Annie-Vic leaned over and checked the laces on her running shoes. She did not run — she was ninety one, and she hadn't even liked to run when she was at Vassar; it was a new thing, this driving need to race about everywhere and be athletic — but she did walk every day, up and down Main Street if she were in town. In Mongolia she had not walked because she had hiked every day with her group, but on another AAVC trip, to China, she had risen every morning and paced three or four times around her hotel. The Chinese police were not happy with the idea of an American walking around the streets on her own, for what looked to be no reason of any kind at all.
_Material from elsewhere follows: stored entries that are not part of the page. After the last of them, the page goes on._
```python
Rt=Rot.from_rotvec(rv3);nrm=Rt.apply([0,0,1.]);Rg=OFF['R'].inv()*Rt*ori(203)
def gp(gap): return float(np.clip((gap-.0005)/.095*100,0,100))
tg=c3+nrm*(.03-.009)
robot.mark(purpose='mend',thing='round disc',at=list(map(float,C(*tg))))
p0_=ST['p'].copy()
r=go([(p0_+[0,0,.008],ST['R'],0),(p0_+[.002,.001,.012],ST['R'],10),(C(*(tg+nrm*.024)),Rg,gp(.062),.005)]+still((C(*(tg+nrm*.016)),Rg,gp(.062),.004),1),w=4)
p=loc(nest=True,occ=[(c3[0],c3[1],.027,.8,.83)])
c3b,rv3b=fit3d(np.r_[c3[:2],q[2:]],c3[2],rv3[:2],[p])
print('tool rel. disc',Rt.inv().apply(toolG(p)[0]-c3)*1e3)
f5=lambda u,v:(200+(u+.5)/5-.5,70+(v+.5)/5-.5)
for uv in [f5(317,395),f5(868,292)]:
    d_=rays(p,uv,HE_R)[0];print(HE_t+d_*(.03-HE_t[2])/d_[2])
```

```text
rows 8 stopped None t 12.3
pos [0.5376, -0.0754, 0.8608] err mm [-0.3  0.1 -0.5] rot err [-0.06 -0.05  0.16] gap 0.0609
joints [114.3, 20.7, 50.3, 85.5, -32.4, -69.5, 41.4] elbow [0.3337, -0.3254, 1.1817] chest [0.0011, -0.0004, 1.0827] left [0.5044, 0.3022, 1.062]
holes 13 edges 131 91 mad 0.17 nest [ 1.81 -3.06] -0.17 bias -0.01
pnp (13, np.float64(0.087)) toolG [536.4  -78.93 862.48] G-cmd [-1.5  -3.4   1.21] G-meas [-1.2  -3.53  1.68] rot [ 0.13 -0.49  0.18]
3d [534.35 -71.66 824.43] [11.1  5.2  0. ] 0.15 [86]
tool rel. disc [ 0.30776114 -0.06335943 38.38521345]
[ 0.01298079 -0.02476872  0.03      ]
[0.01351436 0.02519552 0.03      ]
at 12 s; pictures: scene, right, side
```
There were people on Main Street who were waiting for her, and Annie-Vic knew it. They'd waited for her when she'd come home on her first vacation from college. In those days it was strange for a girl to go to college at all. It was an affront that a girl would go away to a place like Vassar, which was for people who were richer than the Hadleys were, for people who were not Folks. It was important to almost everybody in Snow Hill to be Just Folks. Annie-Vic had always wondered if they had waited for her on Main Street when they found out that she wasn't coming home after college, that she had enlisted in the Navy instead. That was in 1937, and four short years later they were at war. That time, Annie-Vic had managed to stay away for damned near a decade. She still thought of it as the happiest time of her life, in spite of the fact that she'd spent two years of it in a Japanese prisoner of war camp.
"Asinine," she said again. Then she started off down the sidewalk, moving more quickly than most people twenty years younger than she was could have managed, staring straight ahead as she did it. The people who were waiting for her were not going to slow her down, or change her mind. If they weren't all bone headed stupid, they'd know it.
The first stretch of Main Street was clear of people. It was a working day in the middle of the week, and most of the people who lived in Snow Hill were away at jobs in Harrisburg. Yes, Annie-Vic thought, even Snow Hill was changing. Even Snow Hill couldn't stay stuck in the mud of provincial ignorance forever, although it sure as hell intended to try. Annie-Vic was an imposing figure, and she knew it. She was tall for a woman, even these days, and so spare she could have served as a flag pole with very little alteration. Her arms and legs pumped, the way she had been taught to make them in the cardiovascular health class she's taken at the community college. Her hair was thick and wild and grey as dirt. Her eyes were clear of cataracts and in no need of glasses except when she wanted to read. Her spine was as straight as a metal rod.
"Use it or lose it," she whispered to herself, under her breath.
That was just the moment she was coming up on the Snow Hill Diner, and on Alice McGuffie, standing right outside.
"Filthy little bitch," Alice McGuffie said, in a voice loud enough to carrying all up and down the street. "You're going to burn in hell."